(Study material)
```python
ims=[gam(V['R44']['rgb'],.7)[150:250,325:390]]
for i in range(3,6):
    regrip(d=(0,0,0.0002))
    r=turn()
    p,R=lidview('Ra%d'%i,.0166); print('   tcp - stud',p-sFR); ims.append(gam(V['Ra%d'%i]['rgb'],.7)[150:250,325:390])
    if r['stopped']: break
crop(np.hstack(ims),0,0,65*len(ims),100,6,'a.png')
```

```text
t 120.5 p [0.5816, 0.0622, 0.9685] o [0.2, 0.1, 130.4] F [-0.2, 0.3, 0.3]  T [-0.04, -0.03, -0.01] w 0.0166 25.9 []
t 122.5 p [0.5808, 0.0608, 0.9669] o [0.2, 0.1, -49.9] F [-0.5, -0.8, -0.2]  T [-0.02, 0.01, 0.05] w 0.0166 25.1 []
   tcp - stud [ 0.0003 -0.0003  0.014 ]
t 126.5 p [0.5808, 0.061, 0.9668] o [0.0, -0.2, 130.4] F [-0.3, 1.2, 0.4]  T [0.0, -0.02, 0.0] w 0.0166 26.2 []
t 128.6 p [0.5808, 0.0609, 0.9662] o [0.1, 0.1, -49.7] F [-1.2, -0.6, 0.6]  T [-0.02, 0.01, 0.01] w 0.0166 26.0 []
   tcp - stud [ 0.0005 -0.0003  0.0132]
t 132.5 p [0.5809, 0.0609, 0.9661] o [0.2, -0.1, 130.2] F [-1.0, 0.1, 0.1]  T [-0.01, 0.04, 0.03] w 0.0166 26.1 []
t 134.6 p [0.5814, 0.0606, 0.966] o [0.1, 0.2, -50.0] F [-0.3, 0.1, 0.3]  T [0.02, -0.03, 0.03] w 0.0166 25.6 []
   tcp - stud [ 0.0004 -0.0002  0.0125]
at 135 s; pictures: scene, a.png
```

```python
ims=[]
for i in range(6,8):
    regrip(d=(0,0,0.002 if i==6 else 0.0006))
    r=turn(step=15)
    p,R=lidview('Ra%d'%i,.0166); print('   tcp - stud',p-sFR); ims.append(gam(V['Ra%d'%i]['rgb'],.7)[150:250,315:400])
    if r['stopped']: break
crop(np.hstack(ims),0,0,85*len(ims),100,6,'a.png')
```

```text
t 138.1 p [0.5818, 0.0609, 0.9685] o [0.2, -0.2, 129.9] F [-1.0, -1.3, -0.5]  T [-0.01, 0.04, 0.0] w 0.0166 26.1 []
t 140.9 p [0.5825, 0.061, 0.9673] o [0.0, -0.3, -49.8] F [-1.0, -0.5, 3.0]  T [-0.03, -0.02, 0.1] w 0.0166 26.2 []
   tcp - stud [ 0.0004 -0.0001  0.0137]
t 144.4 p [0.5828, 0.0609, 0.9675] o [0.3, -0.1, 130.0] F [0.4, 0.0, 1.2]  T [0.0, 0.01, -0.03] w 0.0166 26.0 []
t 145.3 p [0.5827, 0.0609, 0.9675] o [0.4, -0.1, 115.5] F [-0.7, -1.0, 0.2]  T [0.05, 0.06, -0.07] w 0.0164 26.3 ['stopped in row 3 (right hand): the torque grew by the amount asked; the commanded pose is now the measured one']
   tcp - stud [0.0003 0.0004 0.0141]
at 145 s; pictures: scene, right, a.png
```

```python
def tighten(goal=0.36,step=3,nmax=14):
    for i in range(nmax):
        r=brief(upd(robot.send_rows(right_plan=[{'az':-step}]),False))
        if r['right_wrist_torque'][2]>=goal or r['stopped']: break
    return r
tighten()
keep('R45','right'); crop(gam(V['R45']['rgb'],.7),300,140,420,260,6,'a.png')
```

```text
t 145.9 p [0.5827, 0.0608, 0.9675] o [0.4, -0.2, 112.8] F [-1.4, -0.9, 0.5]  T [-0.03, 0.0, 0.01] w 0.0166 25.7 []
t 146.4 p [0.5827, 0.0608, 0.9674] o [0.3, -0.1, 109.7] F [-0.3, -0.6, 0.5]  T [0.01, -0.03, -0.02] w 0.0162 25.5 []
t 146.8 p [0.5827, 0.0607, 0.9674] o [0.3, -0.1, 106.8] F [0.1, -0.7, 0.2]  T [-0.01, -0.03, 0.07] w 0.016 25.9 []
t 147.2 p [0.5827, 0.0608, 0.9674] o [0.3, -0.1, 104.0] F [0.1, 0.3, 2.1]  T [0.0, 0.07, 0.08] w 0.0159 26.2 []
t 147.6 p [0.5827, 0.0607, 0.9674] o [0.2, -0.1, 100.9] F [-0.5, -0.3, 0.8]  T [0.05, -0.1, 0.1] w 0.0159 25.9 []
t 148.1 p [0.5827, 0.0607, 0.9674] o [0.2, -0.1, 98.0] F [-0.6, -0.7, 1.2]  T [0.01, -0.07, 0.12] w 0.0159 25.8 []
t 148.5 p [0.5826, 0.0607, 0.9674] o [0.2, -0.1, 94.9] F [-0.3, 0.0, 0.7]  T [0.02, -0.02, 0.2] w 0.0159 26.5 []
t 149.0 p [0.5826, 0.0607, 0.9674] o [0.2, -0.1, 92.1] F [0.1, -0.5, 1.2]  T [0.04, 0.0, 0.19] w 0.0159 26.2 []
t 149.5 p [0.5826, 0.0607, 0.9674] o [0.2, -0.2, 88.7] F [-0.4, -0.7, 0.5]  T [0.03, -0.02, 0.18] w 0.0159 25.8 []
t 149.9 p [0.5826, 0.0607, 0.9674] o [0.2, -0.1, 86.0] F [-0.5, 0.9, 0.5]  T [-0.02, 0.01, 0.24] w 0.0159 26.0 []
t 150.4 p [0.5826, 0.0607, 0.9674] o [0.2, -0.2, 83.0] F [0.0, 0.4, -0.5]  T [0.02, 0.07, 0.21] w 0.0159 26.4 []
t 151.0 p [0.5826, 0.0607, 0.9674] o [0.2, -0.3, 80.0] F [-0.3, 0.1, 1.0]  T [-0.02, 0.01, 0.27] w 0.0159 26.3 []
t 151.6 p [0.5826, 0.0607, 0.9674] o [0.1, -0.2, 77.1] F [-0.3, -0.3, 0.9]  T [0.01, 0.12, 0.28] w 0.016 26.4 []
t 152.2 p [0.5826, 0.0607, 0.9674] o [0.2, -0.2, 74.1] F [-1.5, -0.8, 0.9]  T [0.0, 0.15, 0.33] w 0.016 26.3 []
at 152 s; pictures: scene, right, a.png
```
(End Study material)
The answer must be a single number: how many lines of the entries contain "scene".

3